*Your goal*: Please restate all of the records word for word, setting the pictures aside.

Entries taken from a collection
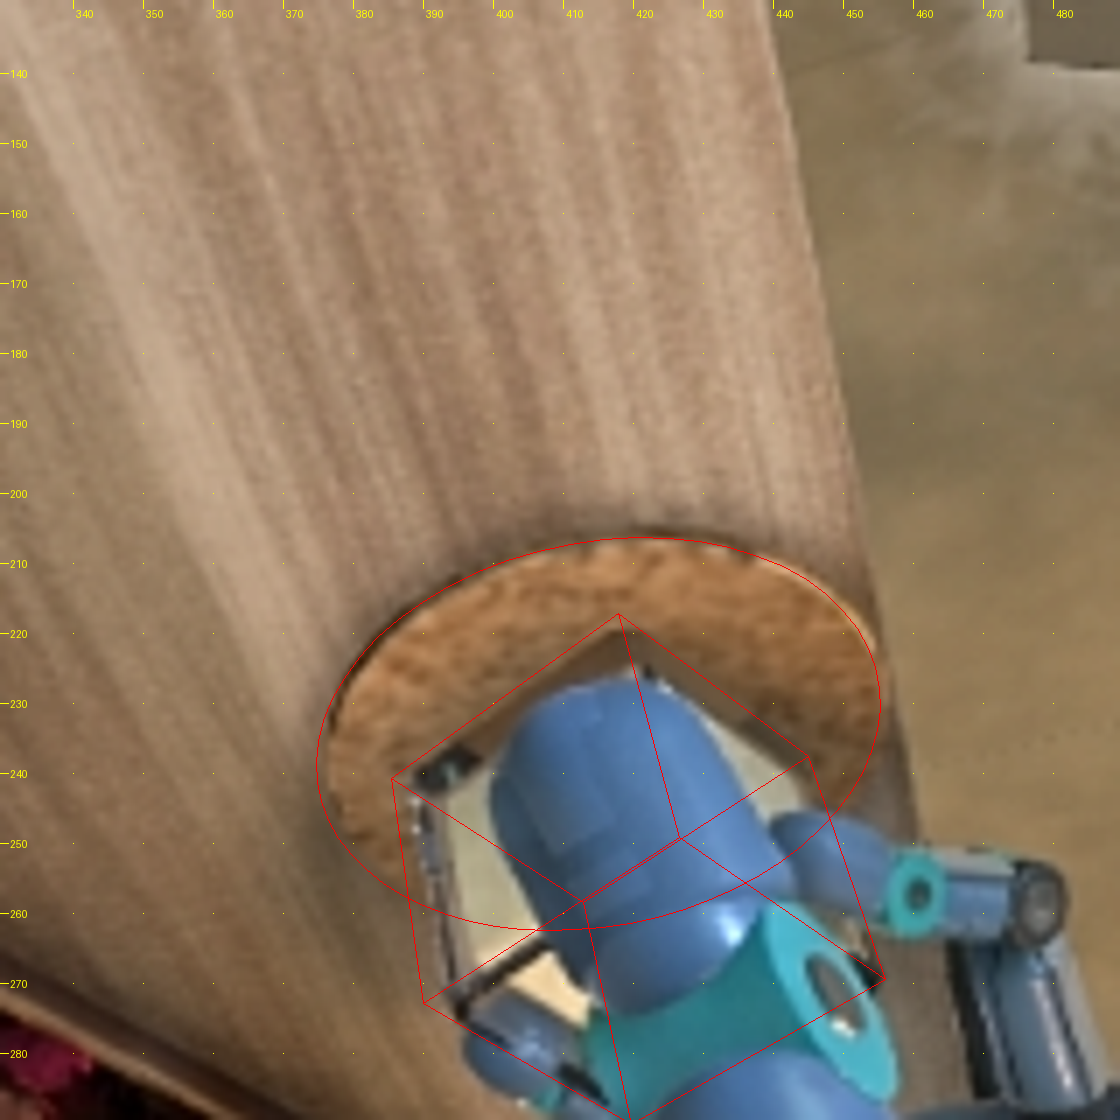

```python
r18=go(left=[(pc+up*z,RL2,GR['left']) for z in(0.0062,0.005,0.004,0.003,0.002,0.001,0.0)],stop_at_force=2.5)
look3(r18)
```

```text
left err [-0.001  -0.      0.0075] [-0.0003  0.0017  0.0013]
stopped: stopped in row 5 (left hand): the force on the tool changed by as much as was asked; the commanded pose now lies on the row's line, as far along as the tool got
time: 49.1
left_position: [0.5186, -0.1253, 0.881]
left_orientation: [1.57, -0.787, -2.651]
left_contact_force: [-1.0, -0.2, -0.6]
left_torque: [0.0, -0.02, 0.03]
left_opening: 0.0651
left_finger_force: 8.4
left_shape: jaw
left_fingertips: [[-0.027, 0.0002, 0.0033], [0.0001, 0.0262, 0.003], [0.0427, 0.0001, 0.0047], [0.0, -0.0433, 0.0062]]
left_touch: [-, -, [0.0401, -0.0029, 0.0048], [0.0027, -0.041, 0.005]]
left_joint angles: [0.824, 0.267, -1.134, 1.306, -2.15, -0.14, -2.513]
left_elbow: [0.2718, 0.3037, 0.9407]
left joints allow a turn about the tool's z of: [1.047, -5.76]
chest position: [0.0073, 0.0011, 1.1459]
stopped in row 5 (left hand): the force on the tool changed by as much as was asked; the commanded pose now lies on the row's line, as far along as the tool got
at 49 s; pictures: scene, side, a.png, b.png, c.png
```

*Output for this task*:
```python
r18=go(left=[(pc+up*z,RL2,GR['left']) for z in(0.0062,0.005,0.004,0.003,0.002,0.001,0.0)],stop_at_force=2.5)
look3(r18)
```

```text
left err [-0.001  -0.      0.0075] [-0.0003  0.0017  0.0013]
stopped: stopped in row 5 (left hand): the force on the tool changed by as much as was asked; the commanded pose now lies on the row's line, as far along as the tool got
time: 49.1
left_position: [0.5186, -0.1253, 0.881]
left_orientation: [1.57, -0.787, -2.651]
left_contact_force: [-1.0, -0.2, -0.6]
left_torque: [0.0, -0.02, 0.03]
left_opening: 0.0651
left_finger_force: 8.4
left_shape: jaw
left_fingertips: [[-0.027, 0.0002, 0.0033], [0.0001, 0.0262, 0.003], [0.0427, 0.0001, 0.0047], [0.0, -0.0433, 0.0062]]
left_touch: [-, -, [0.0401, -0.0029, 0.0048], [0.0027, -0.041, 0.005]]
left_joint angles: [0.824, 0.267, -1.134, 1.306, -2.15, -0.14, -2.513]
left_elbow: [0.2718, 0.3037, 0.9407]
left joints allow a turn about the tool's z of: [1.047, -5.76]
chest position: [0.0073, 0.0011, 1.1459]
stopped in row 5 (left hand): the force on the tool changed by as much as was asked; the commanded pose now lies on the row's line, as far along as the tool got
at 49 s; pictures: scene, side, a.png, b.png, c.png
```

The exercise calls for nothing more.